Globally, there are around 674,000 average Covid cases per day, though worldwide cases have declined 35 percent in the last two weeks, according to data from Johns Hopkins University. The World Health Organization recorded its lowest weekly global death total since March 2020 last week, at just over 15,000.
However, WHO officials said in a Monday briefing that many more Covid deaths could still be prevented. Around 40 percent of the global population is not fully vaccinated, according to Our World in Data.
"We're in a different phase of this pandemic, certainly, but we are still very much in the middle of this pandemic," said Maria Van Kerkhove, the WHO's technical lead on Covid.
The risk of new, dangerous variants also persists, WHO leaders said. Insufficient testing and surveillance could make it difficult to spot new variants, they added.

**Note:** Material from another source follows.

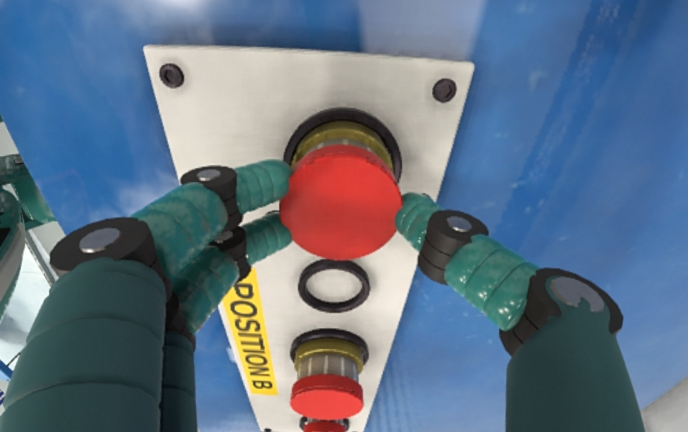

"As many countries reduce testing, WHO is receiving less and less information about transmission and sequencing," WHO Director-General Tedros Adhanom Ghebreyesus said. "This makes us increasingly blind to patterns of transmission and evolution, but this virus won't go away just because countries stopped looking for it. It's still spreading, it's still changing, and it's still killing. The threat of a dangerous new variant remains very real."